国内発迷惑メールの大幅減目指す、JEAGが対策「提言書」

» 2006年02月23日 22時42分 公開
[高橋睦美,ITmedia]

 迷惑メール対策を目的に国内の主要ISPや携帯電話事業者が参加する業界団体、JEAG(Japan Email Anti-Abuse Group)は2月23日、迷惑メール対策に有効な技術の導入方法や運用ポリシーなどを取りまとめた提言書(リコメンデーション)を公表した。ISPや通信事業者だけでなく、メールサーバを運用する企業担当者にも迷惑メール対策を実装、導入してもらい、足並みをそろえて対策に取り組むことを狙っている。

 提言書は「携帯電話宛の迷惑メール対策」のほか、「Outbound Port25 Blocking(OP25B)」「送信ドメイン認証」の3種類。それぞれサブ・ワーキンググループでの検討を元にまとめられたもので、異なる角度から迷惑メールの「撲滅」を目指している。

 日本国内発の迷惑メールを見ると、かつて多く見られた「踏み台スパム」やISPのサーバを用いるやり方よりも、ダイナミックIPを用いて独自にメールサーバを立て、そこから直接相手に送信するパターンが多いという。こうした手段に対する有効な対策がOP25Bだ。

 迷惑メール対策というと受け手側でのフィルタリングに目が行きがちだが、OP25Bは、自社のネットワークから迷惑メールを出さないための手法である。文字通り、外向きの25番ポート(SMTP)をブロックすることで、ISPが用意するメールサーバを介さずに送信されるメールをせき止める仕組みだ。

 「海外から送信されてくる迷惑メールもあるため、これですべての迷惑メールがなくなるかというとそういうわけではない。しかし、日本から発信されるものは大幅に減らせる見込みだ」(インターネットイニシアティブ技術本部技術開発部の櫻庭秀次氏)。ぷららネットワークス技術開発部の赤桐壮人氏も「特に携帯向けに送られる迷惑メールは大半が国内から送信されている。OP25Bによってそのほとんどをブロックできるだろう」とした。

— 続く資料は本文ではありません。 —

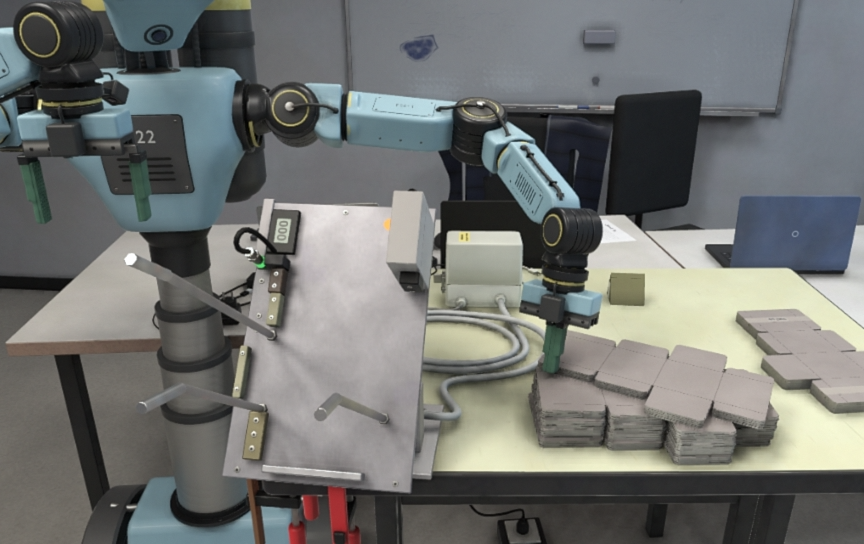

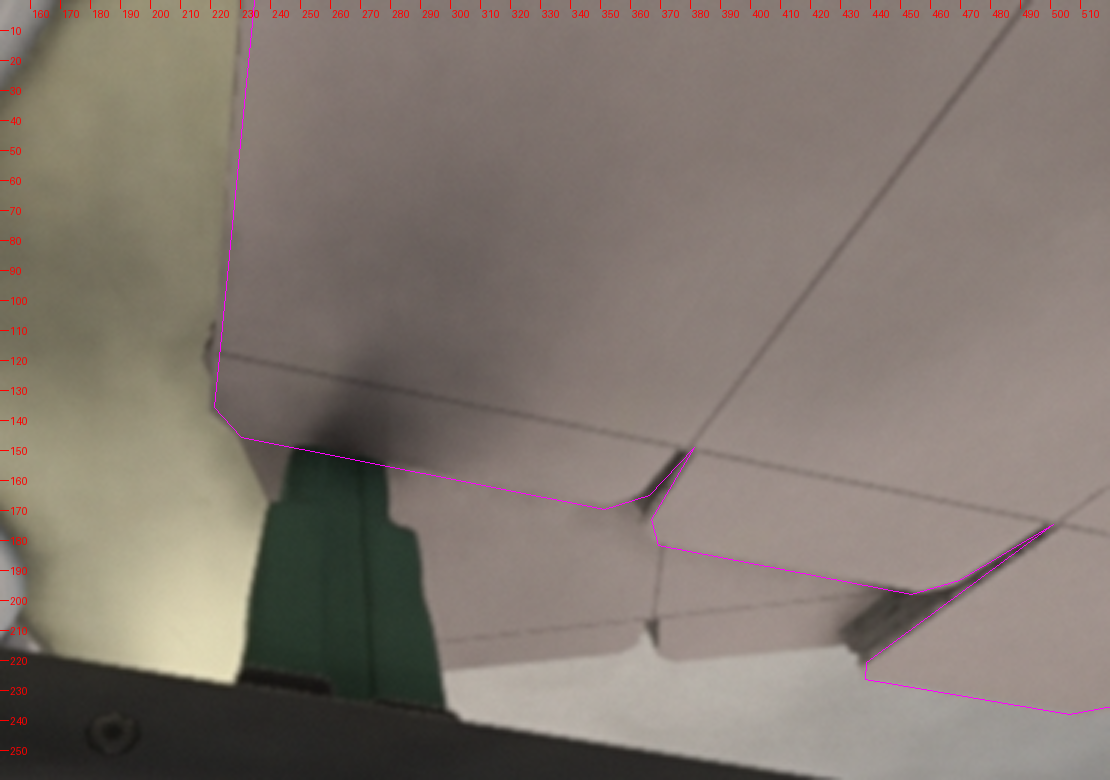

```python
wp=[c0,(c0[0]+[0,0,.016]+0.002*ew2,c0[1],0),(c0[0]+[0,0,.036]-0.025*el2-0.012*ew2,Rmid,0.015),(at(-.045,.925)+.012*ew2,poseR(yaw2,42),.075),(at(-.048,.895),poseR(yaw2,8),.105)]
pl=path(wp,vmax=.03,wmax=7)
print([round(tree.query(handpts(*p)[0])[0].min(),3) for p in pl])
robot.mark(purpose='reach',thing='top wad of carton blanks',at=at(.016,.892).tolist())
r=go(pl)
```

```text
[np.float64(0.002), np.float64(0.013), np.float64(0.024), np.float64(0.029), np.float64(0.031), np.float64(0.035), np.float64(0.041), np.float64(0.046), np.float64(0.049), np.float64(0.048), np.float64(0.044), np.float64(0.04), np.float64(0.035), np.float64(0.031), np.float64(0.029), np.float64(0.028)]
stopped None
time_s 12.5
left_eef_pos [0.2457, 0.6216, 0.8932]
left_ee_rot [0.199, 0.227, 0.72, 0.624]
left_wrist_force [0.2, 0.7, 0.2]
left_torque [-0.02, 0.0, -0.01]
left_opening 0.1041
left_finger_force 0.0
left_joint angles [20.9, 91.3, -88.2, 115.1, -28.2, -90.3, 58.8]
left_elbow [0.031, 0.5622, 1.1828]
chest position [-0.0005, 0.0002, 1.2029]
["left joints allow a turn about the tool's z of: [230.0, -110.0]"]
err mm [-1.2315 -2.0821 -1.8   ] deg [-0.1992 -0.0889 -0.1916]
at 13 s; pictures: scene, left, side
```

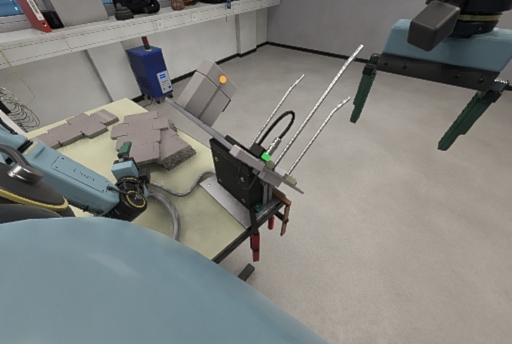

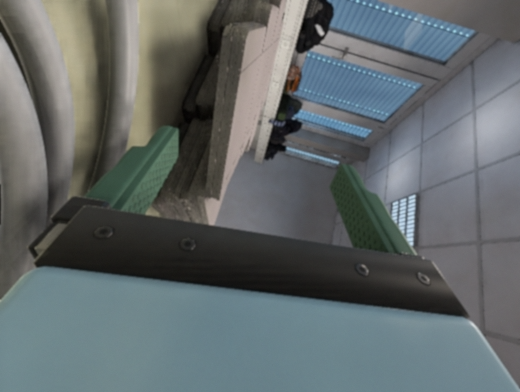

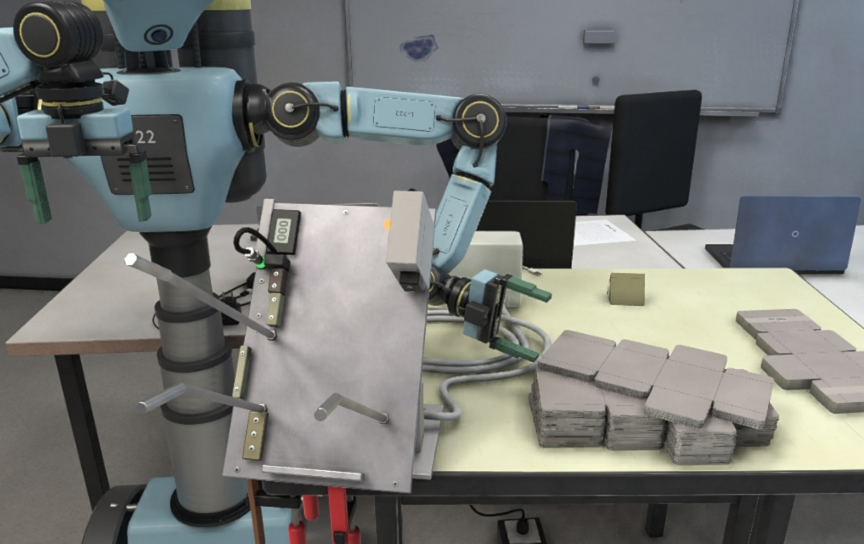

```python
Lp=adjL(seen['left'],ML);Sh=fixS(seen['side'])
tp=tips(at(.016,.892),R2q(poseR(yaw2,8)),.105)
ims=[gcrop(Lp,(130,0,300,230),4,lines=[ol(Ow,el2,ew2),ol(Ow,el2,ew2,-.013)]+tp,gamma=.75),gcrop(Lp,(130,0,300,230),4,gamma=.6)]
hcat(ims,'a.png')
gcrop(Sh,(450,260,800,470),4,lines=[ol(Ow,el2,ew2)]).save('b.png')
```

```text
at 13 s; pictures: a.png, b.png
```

 ただ、拙速に導入するのは禁物だという。というのも、エンドユーザーの設定を変更しないと外部メールサーバ経由の送信が行えなくなるといった「副作用」が生じる可能性があるからだ。JEAGでは今回の提言を通じて、OP25Bとともに、代替手段であるSubmissionポート(TCP 587)とSMTP Authの組み合わせの認知度を上げていきたいとしている。

 送信ドメイン認証は、送られてきたメールの「出口」を明らかにする技術だ。迷惑メールの多くは、詐称された送信元から送られてくる。送信ドメイン認証によって身元を確認することにより、迷惑メールかそうでないかの判断をより下しやすくする仕組みである。

 送信ドメイン認証には、DNSを用いる「SPF」と、電子署名の仕組みを活用した「DKIM/DomainKeys」と、大きく2つの流れがあるが、提言書ではその両方の実装を推奨。「それぞれ一長一短があるため、まずできるところから導入してほしい」(櫻庭氏)。特にSPFについては、できる限り送信側で「宣言」してほしいとし、「いまだ4%程度の送信ドメイン認証技術の導入率を、数十%にまで上げていきたい」(同氏)とした。

 JEAGが強調したのは、送信元と受信側が連携しての対策が必要であり、どれか1つの方法だけで迷惑メールをゼロにできるわけではないという点だ。「OP25Bによって、各社が自ネットワークから送信される迷惑メールを減らすことができるし、残るメールについても送信ドメイン認証を活用することで、受信者側でのフィルタリングが容易になる。多面的な取り組みが重要」と赤桐氏は述べている。